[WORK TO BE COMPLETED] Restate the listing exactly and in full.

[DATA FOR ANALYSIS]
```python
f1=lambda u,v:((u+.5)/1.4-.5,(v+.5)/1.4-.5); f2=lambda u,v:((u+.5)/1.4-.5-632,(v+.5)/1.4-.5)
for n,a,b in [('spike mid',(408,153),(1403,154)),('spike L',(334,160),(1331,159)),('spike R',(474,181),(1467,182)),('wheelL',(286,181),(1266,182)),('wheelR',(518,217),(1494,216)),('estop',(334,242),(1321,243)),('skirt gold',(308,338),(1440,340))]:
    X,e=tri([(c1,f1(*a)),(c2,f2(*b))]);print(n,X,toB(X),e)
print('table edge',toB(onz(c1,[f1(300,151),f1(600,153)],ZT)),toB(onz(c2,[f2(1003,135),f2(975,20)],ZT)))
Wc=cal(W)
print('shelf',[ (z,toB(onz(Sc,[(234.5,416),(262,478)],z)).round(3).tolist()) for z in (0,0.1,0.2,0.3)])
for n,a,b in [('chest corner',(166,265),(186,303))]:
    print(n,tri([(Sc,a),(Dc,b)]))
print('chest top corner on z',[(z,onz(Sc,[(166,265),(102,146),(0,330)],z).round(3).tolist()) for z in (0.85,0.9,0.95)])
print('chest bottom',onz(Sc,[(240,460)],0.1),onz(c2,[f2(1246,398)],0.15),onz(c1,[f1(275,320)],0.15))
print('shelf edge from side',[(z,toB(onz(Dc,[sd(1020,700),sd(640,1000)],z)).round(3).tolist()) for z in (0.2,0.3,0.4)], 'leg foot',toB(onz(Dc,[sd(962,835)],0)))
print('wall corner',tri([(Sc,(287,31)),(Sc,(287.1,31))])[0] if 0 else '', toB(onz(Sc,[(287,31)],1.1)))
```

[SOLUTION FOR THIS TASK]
```python
f1=lambda u,v:((u+.5)/1.4-.5,(v+.5)/1.4-.5); f2=lambda u,v:((u+.5)/1.4-.5-632,(v+.5)/1.4-.5)
for n,a,b in [('spike mid',(408,153),(1403,154)),('spike L',(334,160),(1331,159)),('spike R',(474,181),(1467,182)),('wheelL',(286,181),(1266,182)),('wheelR',(518,217),(1494,216)),('estop',(334,242),(1321,243)),('skirt gold',(308,338),(1440,340))]:
    X,e=tri([(c1,f1(*a)),(c2,f2(*b))]);print(n,X,toB(X),e)
print('table edge',toB(onz(c1,[f1(300,151),f1(600,153)],ZT)),toB(onz(c2,[f2(1003,135),f2(975,20)],ZT)))
Wc=cal(W)
print('shelf',[ (z,toB(onz(Sc,[(234.5,416),(262,478)],z)).round(3).tolist()) for z in (0,0.1,0.2,0.3)])
for n,a,b in [('chest corner',(166,265),(186,303))]:
    print(n,tri([(Sc,a),(Dc,b)]))
print('chest top corner on z',[(z,onz(Sc,[(166,265),(102,146),(0,330)],z).round(3).tolist()) for z in (0.85,0.9,0.95)])
print('chest bottom',onz(Sc,[(240,460)],0.1),onz(c2,[f2(1246,398)],0.15),onz(c1,[f1(275,320)],0.15))
print('shelf edge from side',[(z,toB(onz(Dc,[sd(1020,700),sd(640,1000)],z)).round(3).tolist()) for z in (0.2,0.3,0.4)], 'leg foot',toB(onz(Dc,[sd(962,835)],0)))
print('wall corner',tri([(Sc,(287,31)),(Sc,(287.1,31))])[0] if 0 else '', toB(onz(Sc,[(287,31)],1.1)))
```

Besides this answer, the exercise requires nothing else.